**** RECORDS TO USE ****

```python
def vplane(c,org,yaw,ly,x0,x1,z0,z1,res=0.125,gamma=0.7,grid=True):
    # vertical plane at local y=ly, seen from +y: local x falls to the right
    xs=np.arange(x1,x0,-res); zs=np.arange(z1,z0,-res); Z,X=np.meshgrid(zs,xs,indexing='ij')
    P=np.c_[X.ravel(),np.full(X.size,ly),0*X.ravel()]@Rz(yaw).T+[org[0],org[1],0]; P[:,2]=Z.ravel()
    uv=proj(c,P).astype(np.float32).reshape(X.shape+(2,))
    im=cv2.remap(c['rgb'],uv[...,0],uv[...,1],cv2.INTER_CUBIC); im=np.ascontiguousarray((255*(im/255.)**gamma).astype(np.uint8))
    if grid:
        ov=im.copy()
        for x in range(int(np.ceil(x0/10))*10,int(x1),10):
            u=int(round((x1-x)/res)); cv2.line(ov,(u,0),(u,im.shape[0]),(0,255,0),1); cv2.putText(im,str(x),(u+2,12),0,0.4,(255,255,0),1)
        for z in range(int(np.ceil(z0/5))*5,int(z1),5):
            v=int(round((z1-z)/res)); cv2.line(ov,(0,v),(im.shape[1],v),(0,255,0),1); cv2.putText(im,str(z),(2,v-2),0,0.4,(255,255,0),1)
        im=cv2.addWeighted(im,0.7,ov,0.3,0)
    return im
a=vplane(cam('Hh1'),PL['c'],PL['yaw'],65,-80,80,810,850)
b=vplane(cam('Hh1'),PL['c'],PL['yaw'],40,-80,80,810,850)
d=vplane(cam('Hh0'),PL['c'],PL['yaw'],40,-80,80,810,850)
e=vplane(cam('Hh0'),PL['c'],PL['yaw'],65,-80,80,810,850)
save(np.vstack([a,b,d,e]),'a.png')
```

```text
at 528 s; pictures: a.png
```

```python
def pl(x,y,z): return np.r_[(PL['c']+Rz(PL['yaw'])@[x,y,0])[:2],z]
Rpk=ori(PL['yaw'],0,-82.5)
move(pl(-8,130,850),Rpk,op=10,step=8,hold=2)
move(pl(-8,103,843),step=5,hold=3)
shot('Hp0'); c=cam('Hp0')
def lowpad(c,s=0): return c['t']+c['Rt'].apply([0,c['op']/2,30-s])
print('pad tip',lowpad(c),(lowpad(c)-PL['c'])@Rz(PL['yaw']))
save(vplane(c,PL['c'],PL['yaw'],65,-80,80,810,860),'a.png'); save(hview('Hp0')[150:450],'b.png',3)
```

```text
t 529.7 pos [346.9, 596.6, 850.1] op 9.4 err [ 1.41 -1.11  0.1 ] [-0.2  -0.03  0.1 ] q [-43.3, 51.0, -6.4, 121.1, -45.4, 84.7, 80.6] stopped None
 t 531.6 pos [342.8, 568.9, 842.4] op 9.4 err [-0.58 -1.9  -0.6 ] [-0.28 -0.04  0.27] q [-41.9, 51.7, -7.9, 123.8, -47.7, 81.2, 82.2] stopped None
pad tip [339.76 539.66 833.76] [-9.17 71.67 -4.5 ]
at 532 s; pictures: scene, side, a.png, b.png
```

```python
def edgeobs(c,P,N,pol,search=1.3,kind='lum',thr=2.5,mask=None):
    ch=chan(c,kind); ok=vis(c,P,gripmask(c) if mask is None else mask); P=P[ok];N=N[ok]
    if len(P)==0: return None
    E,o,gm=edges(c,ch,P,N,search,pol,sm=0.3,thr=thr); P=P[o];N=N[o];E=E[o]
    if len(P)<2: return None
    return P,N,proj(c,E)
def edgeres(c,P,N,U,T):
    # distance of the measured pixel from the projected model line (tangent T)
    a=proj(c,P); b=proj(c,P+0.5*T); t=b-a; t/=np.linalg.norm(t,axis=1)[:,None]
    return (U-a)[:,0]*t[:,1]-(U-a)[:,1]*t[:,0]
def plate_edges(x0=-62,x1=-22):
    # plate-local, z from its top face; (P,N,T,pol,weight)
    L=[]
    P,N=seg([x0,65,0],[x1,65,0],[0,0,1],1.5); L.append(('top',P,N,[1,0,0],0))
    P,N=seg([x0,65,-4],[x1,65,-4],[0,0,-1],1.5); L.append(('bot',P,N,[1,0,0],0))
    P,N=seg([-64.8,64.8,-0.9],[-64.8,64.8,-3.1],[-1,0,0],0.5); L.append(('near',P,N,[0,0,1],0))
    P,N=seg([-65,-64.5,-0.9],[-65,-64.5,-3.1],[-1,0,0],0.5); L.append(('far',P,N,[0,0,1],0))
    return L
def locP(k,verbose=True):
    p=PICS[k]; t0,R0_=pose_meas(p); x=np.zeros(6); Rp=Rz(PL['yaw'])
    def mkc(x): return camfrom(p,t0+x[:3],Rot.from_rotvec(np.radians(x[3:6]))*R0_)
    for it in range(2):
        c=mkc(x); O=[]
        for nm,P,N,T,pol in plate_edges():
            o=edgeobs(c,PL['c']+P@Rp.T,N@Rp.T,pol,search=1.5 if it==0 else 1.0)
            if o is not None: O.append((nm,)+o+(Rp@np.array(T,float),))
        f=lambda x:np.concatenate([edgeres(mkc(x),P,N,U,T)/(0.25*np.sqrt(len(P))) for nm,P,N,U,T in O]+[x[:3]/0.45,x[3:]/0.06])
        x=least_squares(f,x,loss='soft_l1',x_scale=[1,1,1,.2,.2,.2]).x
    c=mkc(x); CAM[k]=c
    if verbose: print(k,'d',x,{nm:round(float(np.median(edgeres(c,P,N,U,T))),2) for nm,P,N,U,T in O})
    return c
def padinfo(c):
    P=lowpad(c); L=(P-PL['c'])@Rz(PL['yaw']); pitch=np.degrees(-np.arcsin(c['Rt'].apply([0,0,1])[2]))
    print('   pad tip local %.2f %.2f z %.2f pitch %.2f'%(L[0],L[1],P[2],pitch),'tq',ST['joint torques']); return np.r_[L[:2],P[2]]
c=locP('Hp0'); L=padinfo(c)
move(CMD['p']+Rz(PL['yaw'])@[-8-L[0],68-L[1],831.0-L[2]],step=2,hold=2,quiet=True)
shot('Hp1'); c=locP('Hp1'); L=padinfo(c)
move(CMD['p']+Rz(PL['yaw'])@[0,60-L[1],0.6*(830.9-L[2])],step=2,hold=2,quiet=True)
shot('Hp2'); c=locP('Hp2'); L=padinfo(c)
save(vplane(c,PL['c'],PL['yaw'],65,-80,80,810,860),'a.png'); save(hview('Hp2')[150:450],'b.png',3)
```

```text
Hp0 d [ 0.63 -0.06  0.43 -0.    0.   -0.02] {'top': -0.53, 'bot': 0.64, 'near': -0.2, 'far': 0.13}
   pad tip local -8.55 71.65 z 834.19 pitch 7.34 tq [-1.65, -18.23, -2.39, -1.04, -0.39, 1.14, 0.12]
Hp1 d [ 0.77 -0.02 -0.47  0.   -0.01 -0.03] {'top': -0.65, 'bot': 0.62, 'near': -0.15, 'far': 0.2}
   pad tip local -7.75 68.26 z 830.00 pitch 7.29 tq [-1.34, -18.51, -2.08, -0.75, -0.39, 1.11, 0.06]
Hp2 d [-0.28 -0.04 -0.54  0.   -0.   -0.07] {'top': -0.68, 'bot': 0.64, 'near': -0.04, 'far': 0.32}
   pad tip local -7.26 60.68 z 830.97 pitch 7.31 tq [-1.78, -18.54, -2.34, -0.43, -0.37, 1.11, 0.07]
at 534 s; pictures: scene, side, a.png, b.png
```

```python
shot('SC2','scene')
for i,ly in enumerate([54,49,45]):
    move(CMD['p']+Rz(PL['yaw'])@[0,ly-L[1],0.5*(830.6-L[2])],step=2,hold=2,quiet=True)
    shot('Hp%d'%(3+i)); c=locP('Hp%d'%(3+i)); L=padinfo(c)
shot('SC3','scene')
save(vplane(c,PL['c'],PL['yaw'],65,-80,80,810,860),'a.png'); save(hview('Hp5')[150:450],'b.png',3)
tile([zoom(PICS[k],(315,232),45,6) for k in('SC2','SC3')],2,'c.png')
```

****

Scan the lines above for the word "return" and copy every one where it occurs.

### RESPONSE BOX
    return im
def pl(x,y,z): return np.r_[(PL['c']+Rz(PL['yaw'])@[x,y,0])[:2],z]
def lowpad(c,s=0): return c['t']+c['Rt'].apply([0,c['op']/2,30-s])
    if len(P)==0: return None
    if len(P)<2: return None
    return P,N,proj(c,E)
    return (U-a)[:,0]*t[:,1]-(U-a)[:,1]*t[:,0]
    return L
    def mkc(x): return camfrom(p,t0+x[:3],Rot.from_rotvec(np.radians(x[3:6]))*R0_)
    return c
    print('   pad tip local %.2f %.2f z %.2f pitch %.2f'%(L[0],L[1],P[2],pitch),'tq',ST['joint torques']); return np.r_[L[:2],P[2]]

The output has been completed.